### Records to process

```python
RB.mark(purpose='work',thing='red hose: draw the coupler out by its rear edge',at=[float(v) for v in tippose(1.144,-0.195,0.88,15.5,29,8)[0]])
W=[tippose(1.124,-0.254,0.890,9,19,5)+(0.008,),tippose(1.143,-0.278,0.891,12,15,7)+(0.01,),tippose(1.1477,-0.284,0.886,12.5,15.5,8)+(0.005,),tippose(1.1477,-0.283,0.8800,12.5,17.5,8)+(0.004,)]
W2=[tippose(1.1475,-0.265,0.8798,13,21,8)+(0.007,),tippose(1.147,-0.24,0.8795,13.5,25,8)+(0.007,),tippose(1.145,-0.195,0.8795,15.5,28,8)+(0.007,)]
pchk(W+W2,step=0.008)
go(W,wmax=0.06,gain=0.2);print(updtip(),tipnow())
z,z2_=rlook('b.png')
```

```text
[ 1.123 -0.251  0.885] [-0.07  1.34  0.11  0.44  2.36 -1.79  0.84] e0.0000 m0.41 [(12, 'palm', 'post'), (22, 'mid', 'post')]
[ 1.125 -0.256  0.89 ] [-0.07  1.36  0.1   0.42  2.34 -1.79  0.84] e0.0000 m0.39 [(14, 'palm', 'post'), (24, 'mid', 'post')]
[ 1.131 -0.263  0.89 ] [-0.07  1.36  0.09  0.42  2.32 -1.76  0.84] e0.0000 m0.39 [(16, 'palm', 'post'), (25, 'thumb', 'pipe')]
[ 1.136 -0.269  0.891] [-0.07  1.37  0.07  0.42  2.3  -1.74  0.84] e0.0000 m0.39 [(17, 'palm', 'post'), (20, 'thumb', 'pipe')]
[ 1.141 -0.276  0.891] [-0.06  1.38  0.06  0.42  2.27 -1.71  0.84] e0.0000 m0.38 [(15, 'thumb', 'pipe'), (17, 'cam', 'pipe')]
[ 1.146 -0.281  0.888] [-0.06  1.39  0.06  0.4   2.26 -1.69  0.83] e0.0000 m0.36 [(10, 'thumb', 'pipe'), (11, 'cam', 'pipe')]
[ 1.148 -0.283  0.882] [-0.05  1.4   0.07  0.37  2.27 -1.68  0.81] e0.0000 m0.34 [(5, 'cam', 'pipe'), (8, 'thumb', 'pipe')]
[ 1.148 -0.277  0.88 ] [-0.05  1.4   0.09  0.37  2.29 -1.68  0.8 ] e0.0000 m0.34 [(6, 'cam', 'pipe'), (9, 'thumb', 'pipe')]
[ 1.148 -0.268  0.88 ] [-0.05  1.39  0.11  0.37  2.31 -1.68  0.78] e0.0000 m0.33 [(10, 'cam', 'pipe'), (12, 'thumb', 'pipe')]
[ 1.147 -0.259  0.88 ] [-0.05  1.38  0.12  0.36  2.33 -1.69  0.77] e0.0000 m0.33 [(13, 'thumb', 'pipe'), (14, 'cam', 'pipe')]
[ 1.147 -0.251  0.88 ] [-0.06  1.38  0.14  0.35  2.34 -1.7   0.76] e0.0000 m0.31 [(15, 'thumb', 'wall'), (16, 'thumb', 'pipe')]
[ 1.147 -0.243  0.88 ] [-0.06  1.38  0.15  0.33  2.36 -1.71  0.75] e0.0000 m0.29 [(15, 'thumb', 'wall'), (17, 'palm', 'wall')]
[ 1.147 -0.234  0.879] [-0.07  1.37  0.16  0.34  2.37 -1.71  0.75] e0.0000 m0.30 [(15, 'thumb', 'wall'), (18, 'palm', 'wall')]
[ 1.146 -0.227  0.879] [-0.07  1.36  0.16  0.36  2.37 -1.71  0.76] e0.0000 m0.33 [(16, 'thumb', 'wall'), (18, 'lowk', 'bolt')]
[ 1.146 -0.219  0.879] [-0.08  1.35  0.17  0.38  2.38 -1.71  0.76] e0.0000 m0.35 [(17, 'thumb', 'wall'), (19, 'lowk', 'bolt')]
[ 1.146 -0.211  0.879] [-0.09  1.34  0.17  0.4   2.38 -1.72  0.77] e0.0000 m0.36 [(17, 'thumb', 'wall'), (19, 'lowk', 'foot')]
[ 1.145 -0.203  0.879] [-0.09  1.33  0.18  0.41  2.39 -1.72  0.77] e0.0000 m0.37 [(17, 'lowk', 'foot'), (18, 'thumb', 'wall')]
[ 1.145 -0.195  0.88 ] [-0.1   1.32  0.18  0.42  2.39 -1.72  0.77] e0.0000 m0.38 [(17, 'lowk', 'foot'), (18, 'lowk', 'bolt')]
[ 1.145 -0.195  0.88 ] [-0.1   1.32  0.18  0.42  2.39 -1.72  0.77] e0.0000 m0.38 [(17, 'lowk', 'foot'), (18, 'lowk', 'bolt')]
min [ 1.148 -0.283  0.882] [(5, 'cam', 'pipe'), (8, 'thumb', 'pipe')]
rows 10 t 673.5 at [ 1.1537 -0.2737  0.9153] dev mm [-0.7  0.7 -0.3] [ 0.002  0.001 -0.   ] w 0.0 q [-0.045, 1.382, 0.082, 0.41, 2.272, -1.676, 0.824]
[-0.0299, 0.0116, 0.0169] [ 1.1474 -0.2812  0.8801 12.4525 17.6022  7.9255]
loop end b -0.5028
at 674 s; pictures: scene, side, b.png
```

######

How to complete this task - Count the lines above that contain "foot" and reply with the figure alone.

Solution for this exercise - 4